Your demand that people not only respect your right to religious belief but that they respect the beliefs themselves and that they should not be open to question in their integration with state-funded services is going to make any conversations on this issue very difficult for you, I fear.

LaurieMarlow · 02/10/2019 17:29

But if you look at your last post, you might see why I do.

Are you going to call the poster that I was responding to a bigot too?

Or is the nasty name calling just for me?

Cutesbabasmummy · 02/10/2019 17:30

You are too late. Most faith schools require you to have been a regular member of the congregation for 2 years before school admission.

JassyRadlett · 02/10/2019 17:32

It’s not name-calling. It is a description of how their words represent their attitude, to me, when I read those words. No intention to shut anyone down. Just my view of what was said.

It is the definition of name-calling. If I want to describe someone’s behaviour or attitudes, I describe their behaviour and attitudes. I do not call them an insulting name.

And if I slip and I do, because I’m human, I have the decency to own up to it.

deepflatflyer · 02/10/2019 17:33

@Cutesbabasmummy - with respect, have you read the last 20 pages of this thread? We've moved on from the simple practicalities ...

BertrandRussell · 02/10/2019 17:33

I’d quite like to join in but i’m not sure what’s going on. But I’m on whichever side is saying that there is no place in state funded education for religion, it is ludicrously unfair that people of faith have a choice 30% more schools than people without faith, that successful faith schools are only successful because of backdoor selection, and there is no such thing as a secular school
In the U.K. Does that cover it? Oh, and LawrieMarlow is not a bigot.

LaurieMarlow · 02/10/2019 17:34
Wink
JassyRadlett · 02/10/2019 17:35

Anyway. It’s all gone a bit Jacob Rees-Mogg and the Supreme Court here.

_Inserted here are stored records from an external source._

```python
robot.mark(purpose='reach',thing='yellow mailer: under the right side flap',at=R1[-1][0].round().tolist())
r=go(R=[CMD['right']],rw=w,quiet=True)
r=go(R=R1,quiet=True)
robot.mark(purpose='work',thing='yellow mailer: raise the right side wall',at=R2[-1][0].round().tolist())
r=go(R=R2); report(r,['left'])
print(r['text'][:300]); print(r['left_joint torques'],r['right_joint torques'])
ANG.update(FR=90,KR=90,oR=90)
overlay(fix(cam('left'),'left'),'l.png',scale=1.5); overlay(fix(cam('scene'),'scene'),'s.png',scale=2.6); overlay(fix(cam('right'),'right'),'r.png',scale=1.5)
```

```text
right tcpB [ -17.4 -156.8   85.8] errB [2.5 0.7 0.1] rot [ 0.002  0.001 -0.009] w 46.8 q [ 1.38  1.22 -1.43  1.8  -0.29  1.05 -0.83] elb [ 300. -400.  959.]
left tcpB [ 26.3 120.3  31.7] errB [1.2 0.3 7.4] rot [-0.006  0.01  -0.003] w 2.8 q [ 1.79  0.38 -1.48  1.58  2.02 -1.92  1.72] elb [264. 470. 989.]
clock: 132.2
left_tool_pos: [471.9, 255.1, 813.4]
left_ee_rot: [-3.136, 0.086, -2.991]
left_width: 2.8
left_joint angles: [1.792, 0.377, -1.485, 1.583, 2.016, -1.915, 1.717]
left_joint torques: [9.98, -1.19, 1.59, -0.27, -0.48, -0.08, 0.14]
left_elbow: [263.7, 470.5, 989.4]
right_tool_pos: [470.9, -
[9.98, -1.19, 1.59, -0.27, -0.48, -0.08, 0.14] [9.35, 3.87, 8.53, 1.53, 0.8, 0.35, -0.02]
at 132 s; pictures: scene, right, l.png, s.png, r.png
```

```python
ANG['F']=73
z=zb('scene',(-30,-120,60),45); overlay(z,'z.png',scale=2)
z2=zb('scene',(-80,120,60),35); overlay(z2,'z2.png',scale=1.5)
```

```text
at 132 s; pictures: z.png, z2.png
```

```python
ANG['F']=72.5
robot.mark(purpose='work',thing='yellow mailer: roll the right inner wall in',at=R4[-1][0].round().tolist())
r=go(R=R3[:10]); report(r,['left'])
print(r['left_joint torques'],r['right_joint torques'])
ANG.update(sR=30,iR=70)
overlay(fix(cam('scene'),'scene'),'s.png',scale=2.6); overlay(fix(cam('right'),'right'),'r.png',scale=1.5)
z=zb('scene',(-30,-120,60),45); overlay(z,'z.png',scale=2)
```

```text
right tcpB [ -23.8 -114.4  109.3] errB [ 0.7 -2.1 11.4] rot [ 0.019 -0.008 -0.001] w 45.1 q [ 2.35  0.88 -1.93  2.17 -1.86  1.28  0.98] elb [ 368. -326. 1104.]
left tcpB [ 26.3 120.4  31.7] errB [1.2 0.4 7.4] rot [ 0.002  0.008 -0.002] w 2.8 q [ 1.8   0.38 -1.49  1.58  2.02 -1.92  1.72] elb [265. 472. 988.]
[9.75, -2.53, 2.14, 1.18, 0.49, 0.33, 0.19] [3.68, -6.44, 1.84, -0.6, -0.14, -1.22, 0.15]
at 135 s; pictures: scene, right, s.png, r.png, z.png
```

Anyone up for a reasoned discussion on why social and religious segregation of children may or may not be desirable for social cohesion, or whether it’s overall better for state schools to reflect their communities? Or even what the ECHR actually says?

deepflatflyer · 02/10/2019 17:37

Also @seaweedandmarchingbands
said several pages ago she was leaving because we're all so horrible and yet she's stayed in order to be further outraged. Seems a bit masochistic to me.

JassyRadlett · 02/10/2019 17:38

One of the things I like about and people like Lawrie who are part of it is that I’m pretty sure that in about half the threads where I encounter Lawrie we disagree, often quite fundamentally, but the debate remains reasoned and respectful (if sometimes heated) and it’s not carried into other threads. No halos, no horns, just discussion.

And her username is excellent (though I’m Team Nick).